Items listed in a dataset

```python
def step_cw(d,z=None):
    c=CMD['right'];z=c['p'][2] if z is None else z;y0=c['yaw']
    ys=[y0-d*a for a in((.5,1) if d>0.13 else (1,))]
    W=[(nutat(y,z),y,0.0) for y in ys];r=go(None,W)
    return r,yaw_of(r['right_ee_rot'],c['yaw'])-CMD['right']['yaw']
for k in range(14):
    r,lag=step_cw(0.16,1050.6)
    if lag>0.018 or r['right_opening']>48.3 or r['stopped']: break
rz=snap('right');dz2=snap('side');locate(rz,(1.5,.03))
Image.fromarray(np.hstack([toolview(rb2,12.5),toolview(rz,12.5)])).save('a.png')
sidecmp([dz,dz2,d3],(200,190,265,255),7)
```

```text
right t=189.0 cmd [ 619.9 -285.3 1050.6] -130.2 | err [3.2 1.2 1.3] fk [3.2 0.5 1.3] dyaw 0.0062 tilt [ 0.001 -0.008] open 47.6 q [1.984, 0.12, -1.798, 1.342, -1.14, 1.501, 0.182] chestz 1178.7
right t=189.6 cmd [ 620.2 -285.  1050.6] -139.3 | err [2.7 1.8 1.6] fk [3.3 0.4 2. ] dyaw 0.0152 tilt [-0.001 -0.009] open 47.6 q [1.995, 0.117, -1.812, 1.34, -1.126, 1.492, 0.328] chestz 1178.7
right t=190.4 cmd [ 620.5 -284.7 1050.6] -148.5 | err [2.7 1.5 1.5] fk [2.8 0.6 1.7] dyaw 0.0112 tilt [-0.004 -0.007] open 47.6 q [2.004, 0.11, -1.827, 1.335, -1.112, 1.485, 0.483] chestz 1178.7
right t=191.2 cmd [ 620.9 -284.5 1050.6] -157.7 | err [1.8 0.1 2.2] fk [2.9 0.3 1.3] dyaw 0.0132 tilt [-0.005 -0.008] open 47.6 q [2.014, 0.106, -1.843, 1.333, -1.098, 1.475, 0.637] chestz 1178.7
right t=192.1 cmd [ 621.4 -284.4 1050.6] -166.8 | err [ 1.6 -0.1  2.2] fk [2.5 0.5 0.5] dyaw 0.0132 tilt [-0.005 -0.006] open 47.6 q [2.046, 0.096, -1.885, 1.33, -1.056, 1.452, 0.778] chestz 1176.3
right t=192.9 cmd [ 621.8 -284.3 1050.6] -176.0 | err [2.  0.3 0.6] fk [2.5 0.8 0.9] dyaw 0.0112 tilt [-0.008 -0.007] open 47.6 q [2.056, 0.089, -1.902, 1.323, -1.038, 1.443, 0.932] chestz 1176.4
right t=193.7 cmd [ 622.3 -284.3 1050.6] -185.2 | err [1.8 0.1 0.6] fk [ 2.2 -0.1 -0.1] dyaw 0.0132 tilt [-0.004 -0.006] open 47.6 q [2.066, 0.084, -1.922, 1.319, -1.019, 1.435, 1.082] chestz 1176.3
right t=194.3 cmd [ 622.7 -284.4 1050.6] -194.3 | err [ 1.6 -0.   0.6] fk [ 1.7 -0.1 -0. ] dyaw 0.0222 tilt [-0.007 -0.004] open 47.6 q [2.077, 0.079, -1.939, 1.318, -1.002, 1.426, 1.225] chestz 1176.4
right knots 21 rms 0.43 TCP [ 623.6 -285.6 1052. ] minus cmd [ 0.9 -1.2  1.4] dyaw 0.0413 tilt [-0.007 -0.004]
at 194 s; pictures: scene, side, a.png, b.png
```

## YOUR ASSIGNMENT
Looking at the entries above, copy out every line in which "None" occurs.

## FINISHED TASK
def step_cw(d,z=None):
    c=CMD['right'];z=c['p'][2] if z is None else z;y0=c['yaw']
    W=[(nutat(y,z),y,0.0) for y in ys];r=go(None,W)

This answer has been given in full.